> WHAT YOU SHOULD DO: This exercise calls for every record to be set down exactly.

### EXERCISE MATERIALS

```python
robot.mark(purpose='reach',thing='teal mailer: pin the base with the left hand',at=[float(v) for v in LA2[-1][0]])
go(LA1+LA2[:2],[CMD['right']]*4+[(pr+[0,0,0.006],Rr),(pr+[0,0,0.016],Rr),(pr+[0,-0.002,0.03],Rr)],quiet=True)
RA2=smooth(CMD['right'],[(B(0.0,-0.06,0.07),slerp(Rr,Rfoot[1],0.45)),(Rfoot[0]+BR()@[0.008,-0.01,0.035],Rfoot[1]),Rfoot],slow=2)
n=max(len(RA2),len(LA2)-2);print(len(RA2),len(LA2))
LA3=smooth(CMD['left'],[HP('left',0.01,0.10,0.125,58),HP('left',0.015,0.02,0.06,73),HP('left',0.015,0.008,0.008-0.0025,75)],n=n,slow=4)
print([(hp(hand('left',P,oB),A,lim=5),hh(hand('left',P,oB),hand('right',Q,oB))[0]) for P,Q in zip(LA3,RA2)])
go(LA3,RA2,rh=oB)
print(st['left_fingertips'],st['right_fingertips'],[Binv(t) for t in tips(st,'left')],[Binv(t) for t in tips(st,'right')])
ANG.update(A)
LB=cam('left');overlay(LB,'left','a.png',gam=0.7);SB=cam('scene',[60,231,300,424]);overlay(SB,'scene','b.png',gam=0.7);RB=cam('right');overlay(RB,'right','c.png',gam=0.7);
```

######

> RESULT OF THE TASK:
```python
robot.mark(purpose='reach',thing='teal mailer: pin the base with the left hand',at=[float(v) for v in LA2[-1][0]])
go(LA1+LA2[:2],[CMD['right']]*4+[(pr+[0,0,0.006],Rr),(pr+[0,0,0.016],Rr),(pr+[0,-0.002,0.03],Rr)],quiet=True)
RA2=smooth(CMD['right'],[(B(0.0,-0.06,0.07),slerp(Rr,Rfoot[1],0.45)),(Rfoot[0]+BR()@[0.008,-0.01,0.035],Rfoot[1]),Rfoot],slow=2)
n=max(len(RA2),len(LA2)-2);print(len(RA2),len(LA2))
LA3=smooth(CMD['left'],[HP('left',0.01,0.10,0.125,58),HP('left',0.015,0.02,0.06,73),HP('left',0.015,0.008,0.008-0.0025,75)],n=n,slow=4)
print([(hp(hand('left',P,oB),A,lim=5),hh(hand('left',P,oB),hand('right',Q,oB))[0]) for P,Q in zip(LA3,RA2)])
go(LA3,RA2,rh=oB)
print(st['left_fingertips'],st['right_fingertips'],[Binv(t) for t in tips(st,'left')],[Binv(t) for t in tips(st,'right')])
ANG.update(A)
LB=cam('left');overlay(LB,'left','a.png',gam=0.7);SB=cam('scene',[60,231,300,424]);overlay(SB,'scene','b.png',gam=0.7);RB=cam('right');overlay(RB,'right','c.png',gam=0.7);
```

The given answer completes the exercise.